One-Size-Fits-One Workplace Wellness

I was part of our organization’s wellness committee in the late ’90s. We were passionate about bringing our own approaches to healthy living to all of our co-workers through creative programs. But there was a problem—Our workplace wellness strategy, one that focused almost solely on physical health, was only effective in reaching those who shared the committee members’ interest in physical wellness. The one-dimensional wellness program wasn’t making a broad impact.

One-Size-Fits-One Workplace Wellness

Our workplace wellness program looks a lot different today, with a focus on holistic well-being through programs that meet diverse individual needs across our workforce population. This wellness approach was affirmed by Chuck Gillespie, chief executive officer at the National Wellness Institute, as he shared ways wellness programs can have more meaningful engagement and outcomes in a recent International Foundation webcast, “Wellness Benefits: Trends and Best Practices.”
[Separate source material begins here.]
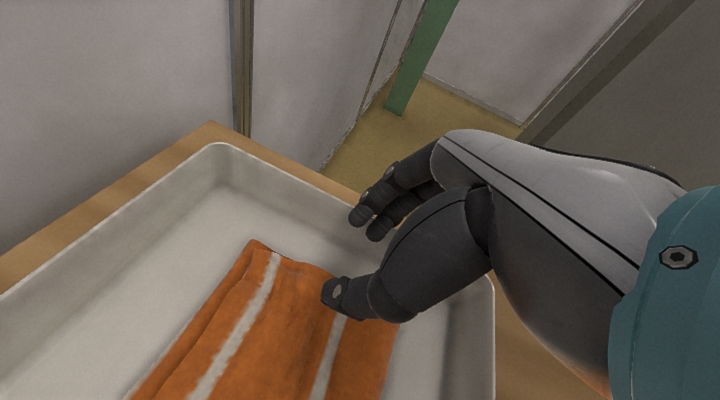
Gillespie suggests that a one-size-fits-all mindset is the root cause of ineffective wellness programs. He offers a different angle on the goal of a workplace wellness program: “We want our employees to healthy, happy and not dread coming to work every day.”
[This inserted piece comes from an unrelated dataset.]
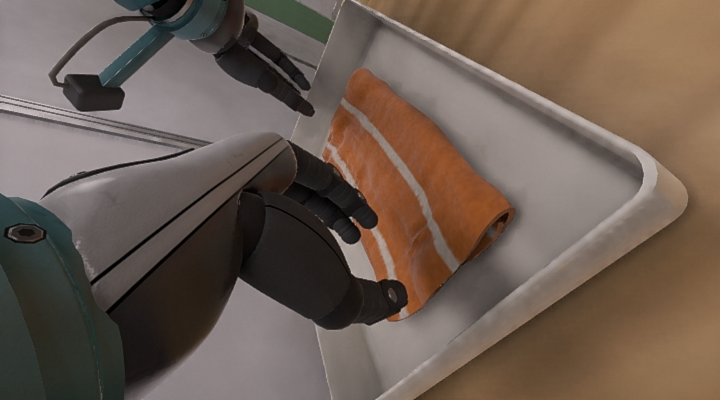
[Related Education for U.S. Plan Sponsors: Health Benefits Conference & Expo | January 20-22, 2020 | Clearwater Beach, Florida]

Here are a few highlights from the ideas Gillespie shared to help move away from a one-size-fits-all wellness program to one that reaches more individuals:

  • Communicate to multiple audiences in ways that speak to each. One-size-fits-all messaging is too generic. People opt themselves out of a wellness initiative simply because they don’t see anything that fits them.
  • Consider customization. Assess what works as one-size-fits-all and how parts of your wellness program can be customized to meet varying individual needs. 
  • Increase inclusiveness with knowledge, awareness and skills to deliver equitable and culturally appropriate programs. Increase engagement through a focus on equity in offerings rather than equality.
  • Address stress. Today’s most prominent health risk in the workplace is stress. The most common stressor is money. Build a financial wellness program that goes beyond retirement planning and investment strategies to financial literacy.
  • Impact physical health through emotional wellness. Capitalize on your EAP and provide workers with tools to build resiliency and coping mechanisms.
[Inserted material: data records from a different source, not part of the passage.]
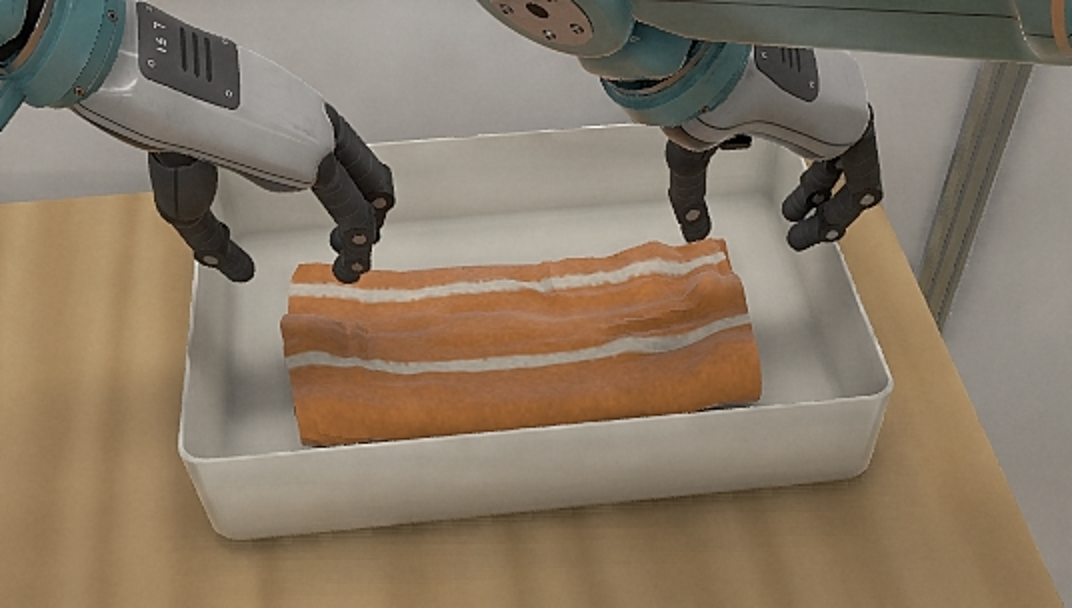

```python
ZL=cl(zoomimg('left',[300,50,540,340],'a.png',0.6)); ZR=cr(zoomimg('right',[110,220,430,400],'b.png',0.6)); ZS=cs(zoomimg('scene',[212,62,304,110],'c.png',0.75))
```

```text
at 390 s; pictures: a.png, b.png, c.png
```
[Related Education for Canadian Plan Sponsors: Canadian Health and Wellness Innovations Conference | February 23-26, 2020 | Savannah, Georgia]

Watch for Upcoming Workplace Wellness Program Webcasts

This webcast was the first in a series of wellness-focused webcasts scheduled this year and offered free to International Foundation members. Watch this session on-demand, and plan to catch these upcoming topics for more ways to build a future-focused, engaging wellness program:

Ann Godsell, CEBS
Director, Professional Development Marketing at the International Foundation


Related on Word on Benefits:


Director, Professional Development Marketing at the International Foundation

Favorite Foundation Product: Face to face conferences. Benefit Topics That Grab Her: Benefit communication, preventive health, health care cost management, workflex Favorite Foundation Conference Moments: Meeting Dr. Andrew Weil at the Annual Employee Benefits Conference was a cherished opportunity. She also loves the times when she and a member recognized each other at a conference because of interacting on Twitter! Personal Insight: Known around the office as “appropriately paranoid,” Ann is usually prepared for a variety of potential outcomes in most every situation.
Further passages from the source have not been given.